[Haskell-cafe] How to do the "permutation and combination" thing?

[Daniel Fischer]

Am Montag 15 März 2010 08:37:20 schrieb Magicloud Magiclouds:
> Sorry, I did not make it clear, since I did not know how to say this
> in technical terms.
> With comprehension, I could get all the possibilities that "draw one
> elem from each list and put them together". But consider this: for
> example, there are two types of pet, dog and cat.

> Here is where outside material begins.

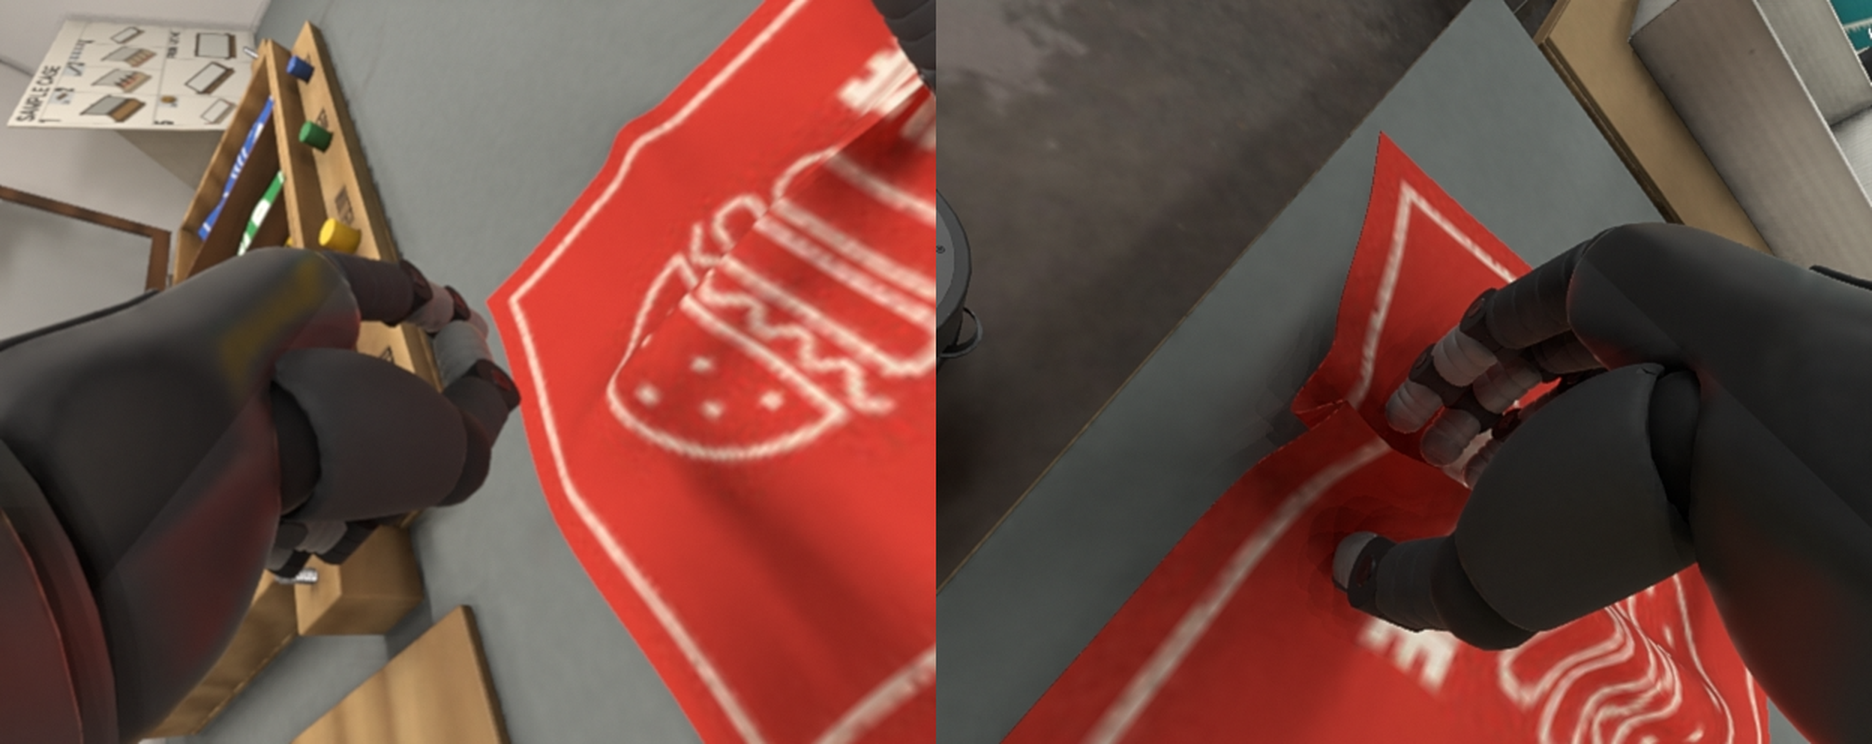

And there are two
> persons, him and her. So "how many kinds of matches are there
> (orderless)?" The answer is two: "him with dog and her with cat, him
> with cat and her with dog". So
> f [a, b, c] [d, e, f] [g, h, i] =
>   [ [ (a, d, g), (b, e, h), (c, f, i) ]
>   , [ (a, d, g), (b, e, i), (c, f, h) ]
>   , [ (a, d, h), (b, e, i), (c, f, g) ]
>   , [ (a, d, h), (b, e, g), (c, f, i) ]
>   , [ (a, d, i), (b, e, g), (c, f, h) ]
>   , [ (a, d, i), (b, e, h), (c, f, g) ]
>   ... ]
>

In both, your verbal example and the pseudo-code example, all the groups 
have the same number of members (equal to the number of groups, which may 
or may not be coincidental).
Is that a precondition, that all groups have the same number of members?
If so, would the desired result for three groups of two members each be

f3 [a,b] [c,d] [e,f] =
  [ [ (a,c,e), (b,d,f) ]
  , [ (a,c,f), (b,d,e) ]
  , [ (a,d,e), (b,c,f) ]
  , [ (a,d,f), (b,c,e) ]
  ]

and for two groups of three members each

f2 [a,b,c] [d,e,f] =
  [ [ (a,d), (b,e), (c,f) ]
  , [ (a,d), (b,f), (c,e) ]
  , [ (a,e), (b,d), (c,f) ]
  , [ (a,e), (b,f) , (c,d) ]
  , [ (a,f), (b,d), (c,e) ]
  , [ (a,f), (b,e), (c,d) ]
  ]

?

In that case, look at Data.List.permutations and the zipN functions.